Fue perdiendo las inagotables fuerzas que mostró en otro tiempo y casi se enterró en vida. Su tez palideció y sonreía de forma forzada, sólo para complacer a su esposo ante el gran esfuerzo que estaba haciendo por ella. Si acaso lo único que conseguía hacerla volar y elevarla hasta cotas inimaginables, eran los preludios que Marcos interpretaba al piano con una sutileza indescifrable. Sus manos parecían las de un ángel. Era realmente estremecedor verle posar sus delicadas manos sobre las teclas biseladas del piano.
Nora lloraba a escondidas desde el tálamo que en otro tiempo encendió en pasión sus almas intermitentes. Lloraba acaso de la felicidad de escuchar a su esposo disfrutando de su mayor pasión: la música. Era bello verla llorar de semejante alegría y júbilo al tiempo que era fabuloso soñar con las melodías cadenciosas provenientes del gran piano de cola de Marcos Villanueva.
Fueron tiempos de encuentro y desolación donde las lágrimas brotaron como lluvia fina sobre el lecho de la yerma Nora, que a pesar de su enfermedad seguía bellísima y lucía un rostro terso y vivo, un semblante amable y cargado de fuerza.
Pero ahora Marcos aún postrado en el gran ventanal de su ático, seguía mirando a Nora hasta que la nostalgia de una lágrima le hizo recordar el sueño de la noche anterior: Era un sueño lúgubre que acontecía en un espacio oscuro y tétrico. Todo era noctívago al tiempo que Marcos atisbó a su esposa. Estaba dormida y permanecía tumbada boca arriba con las manos sobre el regazo. Parecía tranquila pero su rostro cada vez se tornaba más lívido hasta que Marcos se acercó a ella y descubrió que no tenía pulso. Parecía un espectro tintineante en el tiempo, devorador de todo lo caduco. Marcos lloró mucho, la abrazó fuerte y tendió sus brazos abiertos sobre el cuerpo sin vida de su esposa. El joven Villanueva intentaba seguir recordando pero las imágenes de aquel hecho soñado se desvanecían cada vez con una fuerza mayor, hasta el punto que perdió por completo el lugar donde estaba aconteciendo la muerte soñada y anunciada de su esposa.
Sin duda era un hecho premonitorio aunque Marcos deseaba que fuera un simple sueño delusorio, engañoso y ficticio. A pesar del fundamento vacuo del sueño, el joven Villanueva creía con firmeza en el poder de sus sueños.
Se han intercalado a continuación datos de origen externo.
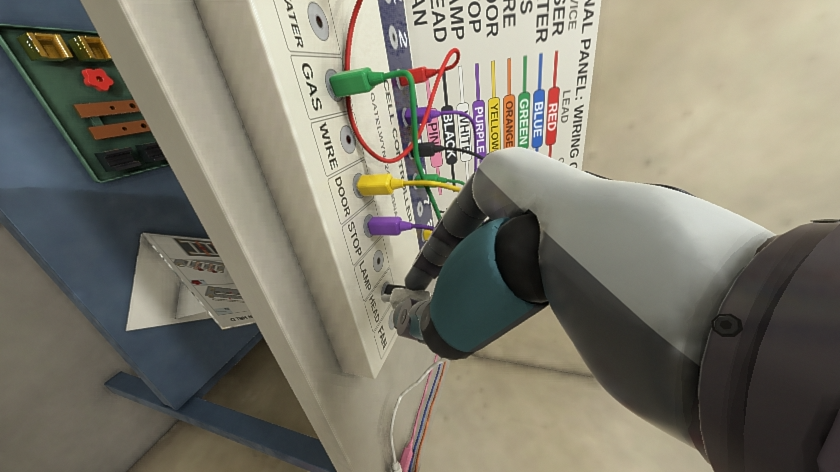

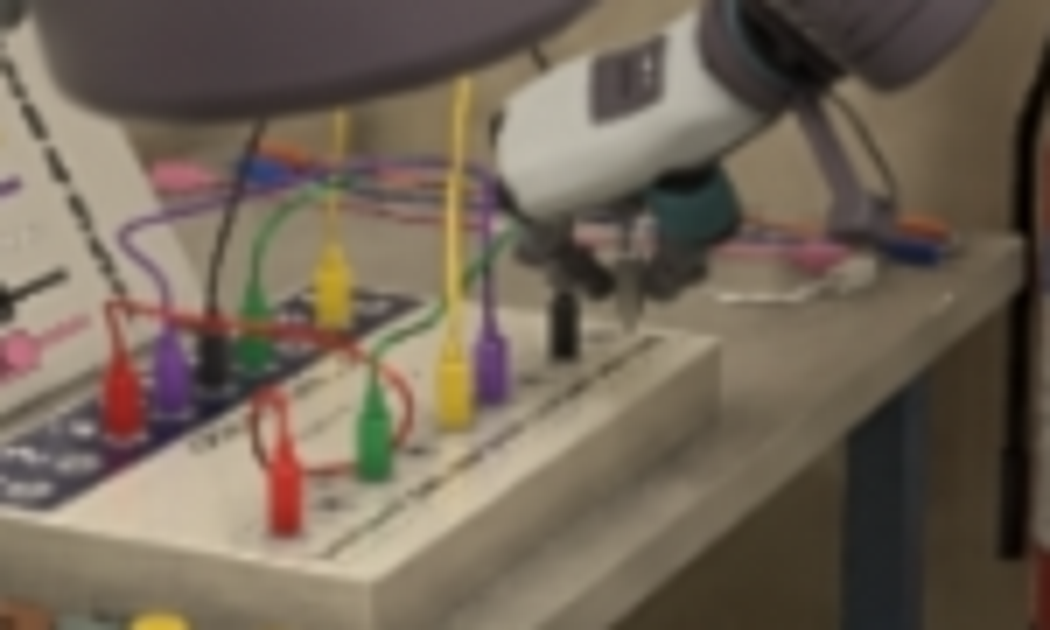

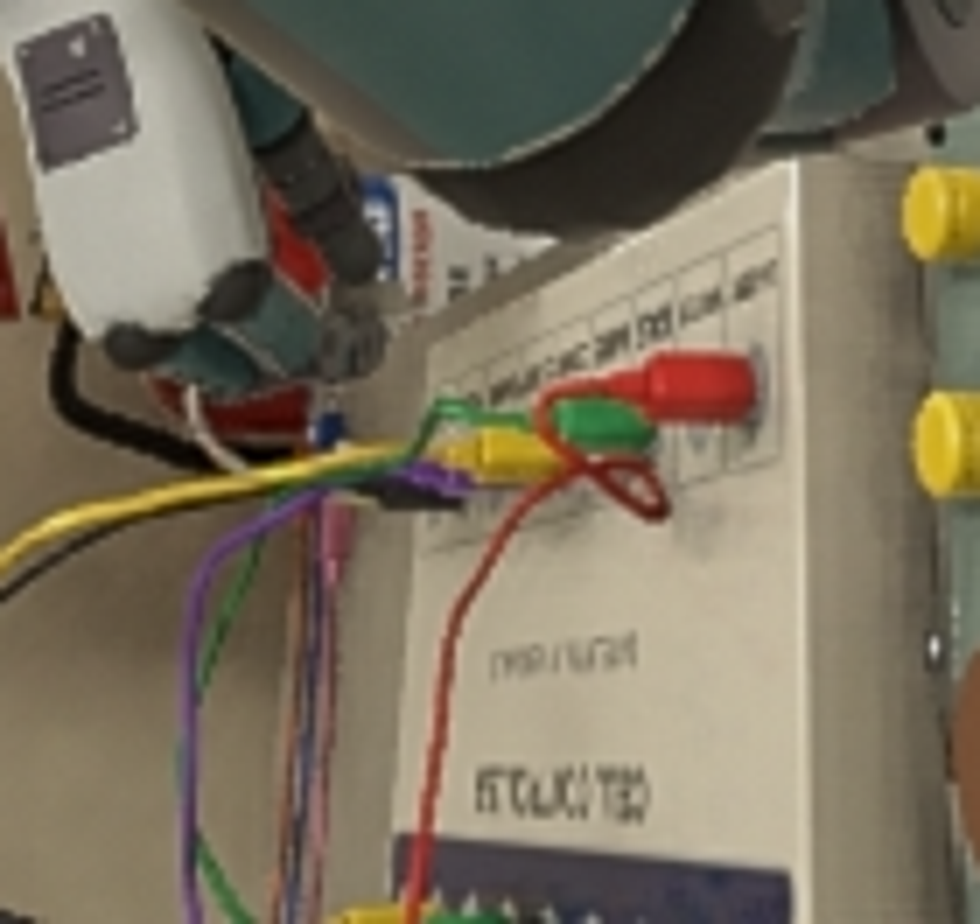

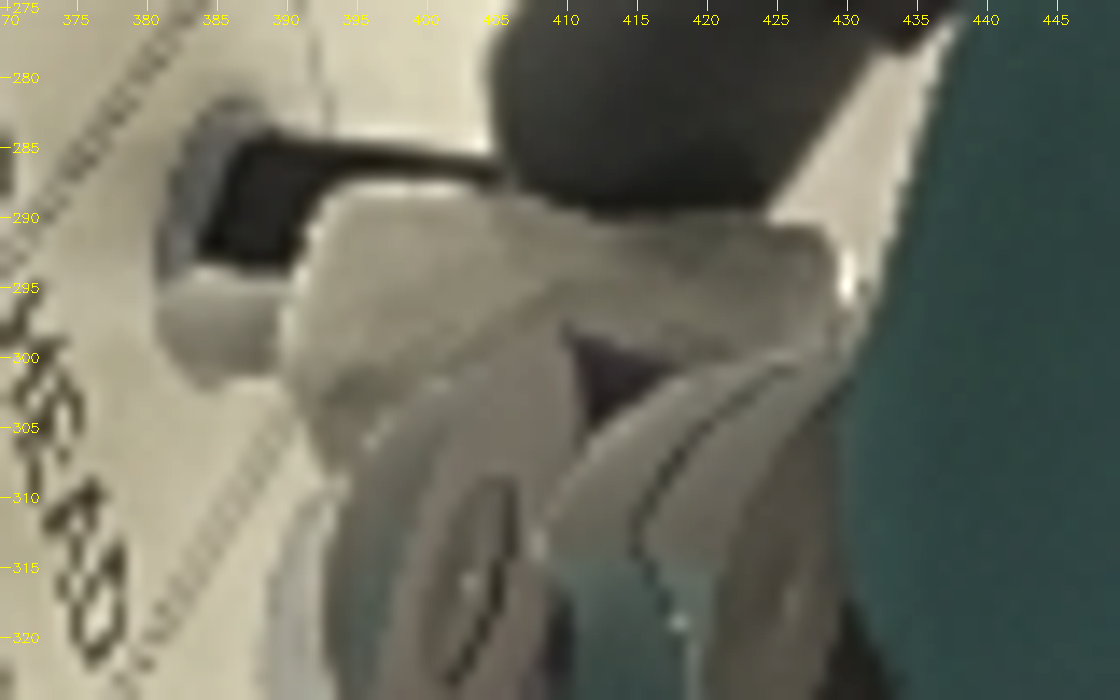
Lo creyó desde que con tan sólo once años mantuvo una conversación premonitoria con su difunto abuelo: Gerineldo Villanueva. Ambos hablaron en varias ocasiones de la fuerza de los sueños y de la posibilidad – o no- de cambiar el destino. Gerineldo Villanueva tenía un poder asombroso para el arte de la alquimia y para él la crisopeya podía ser aplicable a cualquier tipo de situaciones. Una tarde de un verano muy tórrido, Gerineldo Villanueva llevó a su nieto a un pequeño taller donde trabajaba los metales, y le hizo una magnífica demostración de sus cualidades innatas para el tratamiento y la transmutación de todo tipo de minerales. Sus facultades para la alquimia eran incuestionables, pero además tenía un tino especial para el arte de la adivinación. Era un hombre obstinado, amante de jugar damas chinas e incluso disfrutaba conversando con su nieto de temas esotéricos. La extravagancia de Gerineldo llegaba hasta extremos insospechados e hizo mella en la psique de su nieto Marcos. El joven, por el contrario, nunca creyó mucho en las elucubraciones de su abuelo, al que incluso llegó a tomar por loco en más de una ocasión. Sin embargo, el jovencito de la estirpe de los Villanueva cambió de idea el día en que soñó que Margarita –su compañera de pupitre- iba a tener un accidente. Marcos al principio no hizo demasiado caso de su extraño sueño hasta el día en que la joven Margarita fue atropellada en una de las calles anexas de su barrio. El Villanueva comenzó a preocuparse y su angustia aumentó de una forma desmedida el día en que soñó que Clara –su profesora de botánica- se iba a ir a vivir al extranjero y semanas después sucedió. Incluso soñó que sus padres le iban a regalar un gato abisinio para su próximo cumpleaños. Cuando en el doce cumpleaños del pequeño Villanueva sus padres aparecieron con un felino, Marcos temió por el poder premonitorio de sus sueños.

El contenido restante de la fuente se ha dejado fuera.